Okay, let's put these same inputs in the testVerifyProof function.

Transaction Error
VM Exception while processing transaction: revert Invalid Proof

This is good! Let's navigate to packages/hardhat/contracts/YourContract.sol to see what happened.

On line 32 we see this require statement:

require(verifyProof(a, b, c, input), "Invalid Proof");

This line calls the verifyProof function we were playing with before and requires it to return a true boolean for the transaction to be accepted.

Now let's use the solidity calldata for our valid proof:

uint256[2] a

["0x21079367847c16de713f5051c84061999ac64e177086f14998144faf764f6303", "0x137f81c06d8947e111b3655dae2ba4070ded029b65f2975cba79d6b706d7b0b1"]

uint256[2][2] b

[["0x18fb5e37e53ae119f97cdaeaf3bdb5c9d03e0a1b6a22a8ba25609dbd3d3a0ad7", "0x068b3498f67cb30fc2024029cc1d426078a450a3cef843c23734691eadd901a8"],["0x2b73f068229e65631a551706fa531902fc2b65627585e0896f49b8a189dd4fed", "0x007d5ebc3b10fbfee4bb2a8ae416b9e4407a79418947e6e91ed86ea00c98bc08"]]

uint256[2] c

["0x2f2b5e54fdf9598cb9a46d5e2c4ca90059b02e10dce2bd98d915333d4073d70f", "0x0f28e58d95f8b6099a441a5c77beff93a3fa93d6236a73463a588c80c9285310"]

uint256[2] input

["0x2323966c7385a437ec039864aa44a153587a402717f8bfe53741eb490f9935c8","0x2323966c7385a437ec039864aa44a153587a402717f8bfe53741eb490f9935c8"]

YES!! It went though this time.
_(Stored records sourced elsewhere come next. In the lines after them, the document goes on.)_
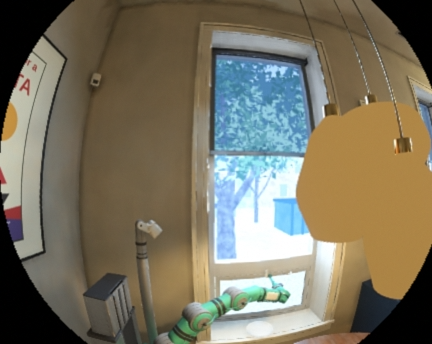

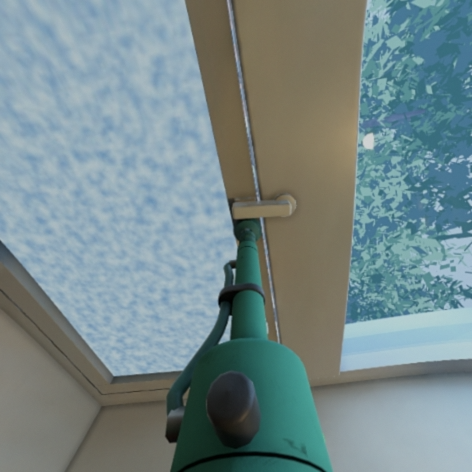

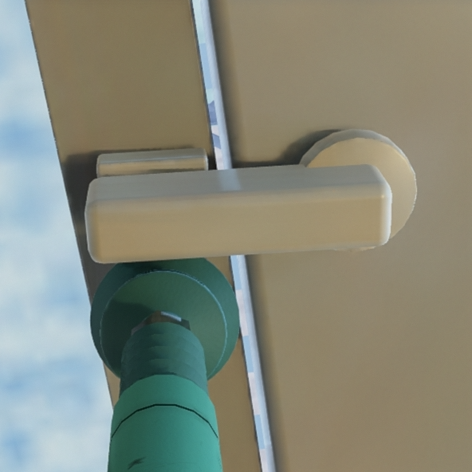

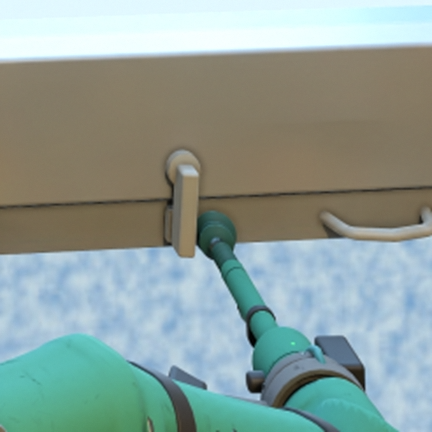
And we modified a state variable of our solidity contract in the process. The contract's verifiedHash variable now has a value.
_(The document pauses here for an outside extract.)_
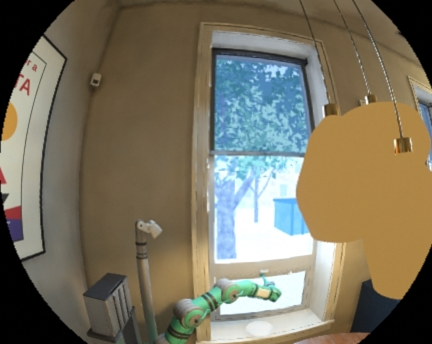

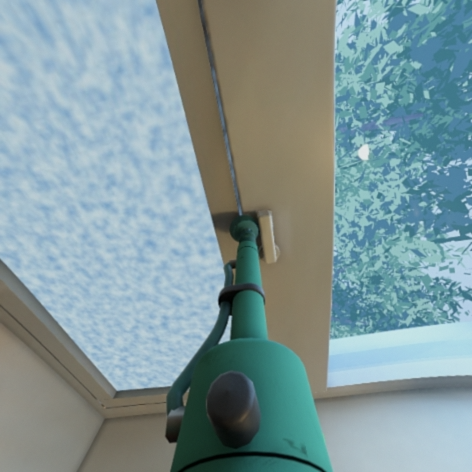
We just proved that we know the input value that hashes to verifiedHash without revealing what that value actually is!

(Although, we did not do this securely, like at all)

Give the draft command a try!

yarn draft <YOUR_CIRCUIT_NAME>

This will create a blank circuit template for you to try out!